People who want to obfuscate their location while shopping online to avoid price discrimination or blatant privacy violation are hardly paranoid: they just want to get the best price possible. The argument is one of convenience versus privacy, and to what extent we’re willing to be screwed over because it’s useful that the online store remembers our password. Let’s not forget that you have to agree to the terms before Sears can access the “Internet behavior that occurs on the computer”, so it’s arguably legal. It’s just another example of how technology allows people and corporations unprecedented access to your personal information.
Part of the problem with the surveillance debate is the fact that we’re leaning on dead horses that have been beaten so much they’re not recognizable as arguments or animals. Calling every new encroachment “Orwellian” devalues the term, so much so that it has become a cliché. Thankfully, some writers have started bringing a new angle to the debate by comparing an Orwellian totalitarian future with the future posited by Aldous Huxley in Brave New World. Orwell’s view of the future is well-known: individualism is prosecuted, there is omnipresent government surveillance, and thinking socially unacceptable thoughts is tantamount to treason. Huxley approaches the same view of an oppressive future regime from the opposite angle. Where 1984 posits that the government would keep information from us, Brave New World’s world is one where we choose to distance ourselves from uncomfortable thoughts and experiences with mind-altering drugs. In short, people choose happiness over truth.
But truth is stranger than fiction, and the real future (or the present day, as the case may be) is too nuanced to be boiled down to adjectives like “Orwellian” or “Huxleyian”. Both authors were right to an extent — it’s a question of degrees.
One of the most insidious parts of Orwell’s prediction is that our technological devices would become information panopticons. Originally, a panopticon was a type of prison where guards could observe all inmates and the prisoners had to act as if they were always under constant surveillance because they were never sure whether or not they were. Nowadays, the term “information panopticon” refers to the idea of ubiquitous monitoring. As Orwell noted in Nineteen Eighty-Four, this constant surveillance leads to self-censorship:
“There was of course no way of knowing whether you were being watched at any given moment . . .You had to live —did live, from habit that became instinct— in the assumption that every sound you made was overheard, and except in darkness, every movement scrutinized.” [2]
Our cellphones act in very similar ways to panopticons. Whether it’s the news that Verizon is collaborating with the NSA to collect the location, duration, and length of all calls made on their network or AT&T giving the NSA a complete copy of the internet traffic it receives, our cellphones know where we are, what we’re searching, and who we’re talking to.
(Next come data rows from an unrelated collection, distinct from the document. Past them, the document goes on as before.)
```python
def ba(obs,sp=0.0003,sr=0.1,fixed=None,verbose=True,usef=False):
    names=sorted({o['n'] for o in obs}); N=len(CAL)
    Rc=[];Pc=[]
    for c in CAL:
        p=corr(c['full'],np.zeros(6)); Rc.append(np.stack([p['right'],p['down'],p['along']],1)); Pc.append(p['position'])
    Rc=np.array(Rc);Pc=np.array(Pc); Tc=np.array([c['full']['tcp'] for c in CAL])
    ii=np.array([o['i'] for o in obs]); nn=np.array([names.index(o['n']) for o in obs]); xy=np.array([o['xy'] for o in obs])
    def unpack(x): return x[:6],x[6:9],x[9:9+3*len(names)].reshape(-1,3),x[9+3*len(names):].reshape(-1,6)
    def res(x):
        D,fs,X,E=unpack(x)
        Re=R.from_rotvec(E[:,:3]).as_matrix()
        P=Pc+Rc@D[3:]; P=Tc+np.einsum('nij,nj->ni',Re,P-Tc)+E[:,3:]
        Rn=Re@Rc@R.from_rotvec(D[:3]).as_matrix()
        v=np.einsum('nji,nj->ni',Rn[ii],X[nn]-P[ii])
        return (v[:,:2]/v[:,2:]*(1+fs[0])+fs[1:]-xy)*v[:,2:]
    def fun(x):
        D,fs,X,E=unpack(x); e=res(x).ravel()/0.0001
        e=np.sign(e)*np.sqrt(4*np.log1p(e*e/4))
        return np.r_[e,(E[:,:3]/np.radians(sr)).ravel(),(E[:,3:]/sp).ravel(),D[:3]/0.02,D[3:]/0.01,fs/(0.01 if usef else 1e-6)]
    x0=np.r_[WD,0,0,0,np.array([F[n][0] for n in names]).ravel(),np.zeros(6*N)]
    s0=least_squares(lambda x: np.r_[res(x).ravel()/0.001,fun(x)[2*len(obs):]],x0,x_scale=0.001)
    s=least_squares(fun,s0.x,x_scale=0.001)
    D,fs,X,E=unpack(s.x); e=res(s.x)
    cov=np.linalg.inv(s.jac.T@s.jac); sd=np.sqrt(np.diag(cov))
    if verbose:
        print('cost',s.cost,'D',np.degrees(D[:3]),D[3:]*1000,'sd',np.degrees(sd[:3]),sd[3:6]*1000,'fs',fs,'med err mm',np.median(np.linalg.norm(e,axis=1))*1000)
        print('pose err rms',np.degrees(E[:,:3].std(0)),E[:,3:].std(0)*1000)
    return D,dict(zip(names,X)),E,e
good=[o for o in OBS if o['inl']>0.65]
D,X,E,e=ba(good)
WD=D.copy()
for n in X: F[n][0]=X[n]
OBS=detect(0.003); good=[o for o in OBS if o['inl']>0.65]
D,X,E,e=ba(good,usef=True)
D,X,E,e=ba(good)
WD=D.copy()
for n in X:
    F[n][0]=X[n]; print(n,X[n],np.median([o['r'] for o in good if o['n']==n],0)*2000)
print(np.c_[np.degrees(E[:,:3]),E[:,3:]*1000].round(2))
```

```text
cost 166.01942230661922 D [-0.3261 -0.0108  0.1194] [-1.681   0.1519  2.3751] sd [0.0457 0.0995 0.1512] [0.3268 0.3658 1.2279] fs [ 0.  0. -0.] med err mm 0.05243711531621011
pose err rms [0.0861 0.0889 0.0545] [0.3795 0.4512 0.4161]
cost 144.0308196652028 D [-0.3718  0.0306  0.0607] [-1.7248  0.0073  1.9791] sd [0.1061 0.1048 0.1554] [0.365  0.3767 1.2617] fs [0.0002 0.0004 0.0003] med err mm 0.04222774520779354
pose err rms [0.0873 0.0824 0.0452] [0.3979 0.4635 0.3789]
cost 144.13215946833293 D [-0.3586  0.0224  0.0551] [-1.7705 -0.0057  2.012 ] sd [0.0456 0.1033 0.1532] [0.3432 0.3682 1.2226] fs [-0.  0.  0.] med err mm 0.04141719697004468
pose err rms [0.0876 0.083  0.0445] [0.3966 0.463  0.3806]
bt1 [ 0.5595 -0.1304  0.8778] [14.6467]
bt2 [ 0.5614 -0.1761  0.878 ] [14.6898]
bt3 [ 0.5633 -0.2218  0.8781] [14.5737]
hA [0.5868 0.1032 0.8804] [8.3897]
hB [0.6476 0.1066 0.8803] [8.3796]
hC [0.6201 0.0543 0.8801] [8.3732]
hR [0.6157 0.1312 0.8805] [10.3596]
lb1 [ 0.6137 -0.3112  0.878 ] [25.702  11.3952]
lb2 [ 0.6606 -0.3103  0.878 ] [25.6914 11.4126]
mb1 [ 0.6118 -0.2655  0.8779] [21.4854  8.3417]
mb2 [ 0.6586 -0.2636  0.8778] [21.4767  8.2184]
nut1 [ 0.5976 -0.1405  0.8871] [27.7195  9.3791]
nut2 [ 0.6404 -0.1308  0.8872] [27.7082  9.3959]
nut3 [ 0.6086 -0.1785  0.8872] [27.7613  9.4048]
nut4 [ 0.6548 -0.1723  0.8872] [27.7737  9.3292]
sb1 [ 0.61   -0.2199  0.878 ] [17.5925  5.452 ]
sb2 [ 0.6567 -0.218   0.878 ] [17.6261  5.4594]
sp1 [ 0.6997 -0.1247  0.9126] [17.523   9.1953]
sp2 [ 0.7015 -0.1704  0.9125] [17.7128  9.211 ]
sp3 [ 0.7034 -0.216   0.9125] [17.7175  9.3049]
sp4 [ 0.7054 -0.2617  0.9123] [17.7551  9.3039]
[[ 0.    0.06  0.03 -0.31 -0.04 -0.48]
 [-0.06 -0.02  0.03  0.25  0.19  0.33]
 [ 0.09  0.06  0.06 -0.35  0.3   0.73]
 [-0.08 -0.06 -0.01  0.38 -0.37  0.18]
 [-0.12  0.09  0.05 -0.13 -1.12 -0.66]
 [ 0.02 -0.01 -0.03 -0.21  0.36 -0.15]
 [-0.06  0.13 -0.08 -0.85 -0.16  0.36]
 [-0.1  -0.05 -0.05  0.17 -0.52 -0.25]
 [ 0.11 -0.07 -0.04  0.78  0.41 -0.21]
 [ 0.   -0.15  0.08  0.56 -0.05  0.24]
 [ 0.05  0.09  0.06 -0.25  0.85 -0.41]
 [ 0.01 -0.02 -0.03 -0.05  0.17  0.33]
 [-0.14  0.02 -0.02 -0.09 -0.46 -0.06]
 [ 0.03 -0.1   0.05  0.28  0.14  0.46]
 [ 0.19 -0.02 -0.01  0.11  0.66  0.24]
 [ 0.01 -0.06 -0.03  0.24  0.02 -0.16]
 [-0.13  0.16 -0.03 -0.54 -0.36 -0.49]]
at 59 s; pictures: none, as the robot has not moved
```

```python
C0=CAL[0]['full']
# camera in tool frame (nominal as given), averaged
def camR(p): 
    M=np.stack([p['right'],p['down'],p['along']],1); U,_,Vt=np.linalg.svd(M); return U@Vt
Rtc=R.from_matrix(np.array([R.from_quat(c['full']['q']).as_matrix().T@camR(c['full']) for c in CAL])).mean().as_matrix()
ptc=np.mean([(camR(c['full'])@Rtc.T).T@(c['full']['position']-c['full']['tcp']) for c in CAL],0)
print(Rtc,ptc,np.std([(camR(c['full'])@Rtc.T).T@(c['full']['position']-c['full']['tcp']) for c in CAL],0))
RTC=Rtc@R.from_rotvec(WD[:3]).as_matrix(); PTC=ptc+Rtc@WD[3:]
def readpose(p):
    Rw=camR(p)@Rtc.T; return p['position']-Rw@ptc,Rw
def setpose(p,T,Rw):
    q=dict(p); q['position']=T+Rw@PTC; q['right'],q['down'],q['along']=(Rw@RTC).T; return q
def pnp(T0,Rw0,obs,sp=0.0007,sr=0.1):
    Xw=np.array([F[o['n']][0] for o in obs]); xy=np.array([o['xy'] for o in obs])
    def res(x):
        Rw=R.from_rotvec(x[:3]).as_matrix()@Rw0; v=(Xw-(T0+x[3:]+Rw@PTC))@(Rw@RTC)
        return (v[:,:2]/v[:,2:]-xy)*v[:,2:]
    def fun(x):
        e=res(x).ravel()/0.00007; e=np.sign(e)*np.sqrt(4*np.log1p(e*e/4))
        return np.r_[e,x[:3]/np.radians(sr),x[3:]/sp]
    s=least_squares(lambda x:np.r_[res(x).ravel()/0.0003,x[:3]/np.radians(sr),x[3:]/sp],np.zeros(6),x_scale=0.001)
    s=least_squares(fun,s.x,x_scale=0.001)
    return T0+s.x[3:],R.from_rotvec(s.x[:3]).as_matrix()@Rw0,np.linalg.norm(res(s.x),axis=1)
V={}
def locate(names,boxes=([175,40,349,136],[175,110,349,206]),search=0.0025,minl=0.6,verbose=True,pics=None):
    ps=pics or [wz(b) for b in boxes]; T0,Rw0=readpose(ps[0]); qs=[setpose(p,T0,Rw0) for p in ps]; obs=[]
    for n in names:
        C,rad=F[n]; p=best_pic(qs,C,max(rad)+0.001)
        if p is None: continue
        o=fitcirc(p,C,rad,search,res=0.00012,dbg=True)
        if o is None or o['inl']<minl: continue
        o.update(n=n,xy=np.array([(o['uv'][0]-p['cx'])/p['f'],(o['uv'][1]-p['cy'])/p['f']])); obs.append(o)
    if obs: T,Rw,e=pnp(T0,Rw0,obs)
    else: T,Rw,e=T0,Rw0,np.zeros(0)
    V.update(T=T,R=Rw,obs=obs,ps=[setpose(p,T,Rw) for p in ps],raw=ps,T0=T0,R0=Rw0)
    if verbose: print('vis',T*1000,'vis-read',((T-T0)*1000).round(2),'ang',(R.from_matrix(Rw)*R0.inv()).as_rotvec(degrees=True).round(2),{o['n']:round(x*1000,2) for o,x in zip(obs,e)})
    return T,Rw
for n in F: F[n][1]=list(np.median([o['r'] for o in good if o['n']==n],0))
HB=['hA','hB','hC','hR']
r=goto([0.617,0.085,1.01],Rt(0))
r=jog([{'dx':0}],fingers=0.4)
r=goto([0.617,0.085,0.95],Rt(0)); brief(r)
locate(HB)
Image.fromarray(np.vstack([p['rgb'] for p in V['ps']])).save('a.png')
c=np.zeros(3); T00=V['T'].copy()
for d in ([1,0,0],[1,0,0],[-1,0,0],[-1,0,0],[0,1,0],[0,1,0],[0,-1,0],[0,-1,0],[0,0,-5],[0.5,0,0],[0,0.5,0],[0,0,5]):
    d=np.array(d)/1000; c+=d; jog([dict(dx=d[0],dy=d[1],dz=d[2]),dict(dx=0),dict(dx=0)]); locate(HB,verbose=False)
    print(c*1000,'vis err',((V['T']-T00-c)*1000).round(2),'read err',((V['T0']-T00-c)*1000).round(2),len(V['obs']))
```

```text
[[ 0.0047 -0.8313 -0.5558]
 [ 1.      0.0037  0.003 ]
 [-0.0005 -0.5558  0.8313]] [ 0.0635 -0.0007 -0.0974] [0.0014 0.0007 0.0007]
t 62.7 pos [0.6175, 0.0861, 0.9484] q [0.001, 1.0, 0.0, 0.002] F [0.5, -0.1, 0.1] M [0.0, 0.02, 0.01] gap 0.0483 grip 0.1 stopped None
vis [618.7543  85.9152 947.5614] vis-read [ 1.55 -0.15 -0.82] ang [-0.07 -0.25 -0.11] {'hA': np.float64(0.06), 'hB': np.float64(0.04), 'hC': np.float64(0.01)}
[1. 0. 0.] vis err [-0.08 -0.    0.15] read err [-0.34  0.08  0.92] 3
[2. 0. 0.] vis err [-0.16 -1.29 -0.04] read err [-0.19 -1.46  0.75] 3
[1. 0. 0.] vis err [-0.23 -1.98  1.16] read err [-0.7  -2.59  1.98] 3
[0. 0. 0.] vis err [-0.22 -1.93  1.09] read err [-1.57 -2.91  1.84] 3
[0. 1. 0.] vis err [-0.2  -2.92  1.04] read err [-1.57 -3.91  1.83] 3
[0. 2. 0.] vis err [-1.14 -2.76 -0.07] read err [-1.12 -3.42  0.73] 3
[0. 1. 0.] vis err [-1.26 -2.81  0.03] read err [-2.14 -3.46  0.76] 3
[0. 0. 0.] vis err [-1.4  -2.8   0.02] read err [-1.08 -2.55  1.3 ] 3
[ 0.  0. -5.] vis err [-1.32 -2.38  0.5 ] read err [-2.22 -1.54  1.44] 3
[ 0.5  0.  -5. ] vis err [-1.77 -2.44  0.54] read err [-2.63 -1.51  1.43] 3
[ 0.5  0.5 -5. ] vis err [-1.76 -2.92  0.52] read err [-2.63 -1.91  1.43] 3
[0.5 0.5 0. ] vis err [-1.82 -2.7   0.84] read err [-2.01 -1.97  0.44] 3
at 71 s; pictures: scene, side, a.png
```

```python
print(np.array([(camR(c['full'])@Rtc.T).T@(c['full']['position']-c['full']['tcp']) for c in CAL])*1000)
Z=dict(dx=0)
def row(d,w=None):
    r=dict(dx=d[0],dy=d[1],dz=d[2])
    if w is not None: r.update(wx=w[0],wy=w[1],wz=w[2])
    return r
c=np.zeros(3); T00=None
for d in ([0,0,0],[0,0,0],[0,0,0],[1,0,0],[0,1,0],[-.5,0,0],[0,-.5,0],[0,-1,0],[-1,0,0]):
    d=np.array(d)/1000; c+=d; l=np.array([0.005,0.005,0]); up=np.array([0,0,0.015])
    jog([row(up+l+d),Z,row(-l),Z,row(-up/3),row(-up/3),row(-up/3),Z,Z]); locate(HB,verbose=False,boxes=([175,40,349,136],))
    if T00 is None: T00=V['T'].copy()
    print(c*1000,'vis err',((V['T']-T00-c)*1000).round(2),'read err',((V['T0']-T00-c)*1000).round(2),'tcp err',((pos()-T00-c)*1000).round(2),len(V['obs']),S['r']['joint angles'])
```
To me, the dragnet surveillance tactics the NSA uses represent info-gathering to create a context with which they can discredit or even prosecute you. We’ve already seen that the NSA are tracking the porn-viewing habits of Muslim clerics to uncover information that could be used to blacken their reputation, [3] The GCHQ is also exploring ways to manipulate individuals and companies:
“Among the core self-identified purposes of JTRIG [The GCHQ’s Joint Threat Research Intelligence Group] are two tactics: (1) to inject all sorts of false material onto the internet in order to destroy the reputation of its targets; and (2) to use social sciences and other techniques to manipulate online discourse and activism to generate outcomes it considers desirable. To see how extremist these programs are, just consider the tactics they boast of using to achieve those ends: “false flag operations” (posting material to the internet and falsely attributing it to someone else), fake victim blog posts (pretending to be a victim of the individual whose reputation they want to destroy), and posting “negative information” on various forums.” [4]
The government is overreaching because they can. We use the information on blogs and websites to make decisions about people and products, so the government is trying to take advantage of that. To an extent, a mass surveillance state was inevitable given the technological improvements of the last decades.
But such technological advances benefit both sides of the surveillance debate. The Afghan war logs, which consisted of 91,000 documents, were leaked by Chelsea Manning on one CD. It was unconscionable for one person to secretly transport 91,000 documents across the world 20 years ago. Also, since the information was leaked, it’s been copied so many times that the information will never be secret again. In decades past, it was (in theory at least) possible to track down each copy of a stolen document and destroy it. Now, there are innumerable perfect copies. Pandora’s Box has been opened, so we now have to frame the debate around the question of how we’re going to use the technology we now have. It’s no longer logistically prohibitive for governments today to create these huge invasive databases, and so they do.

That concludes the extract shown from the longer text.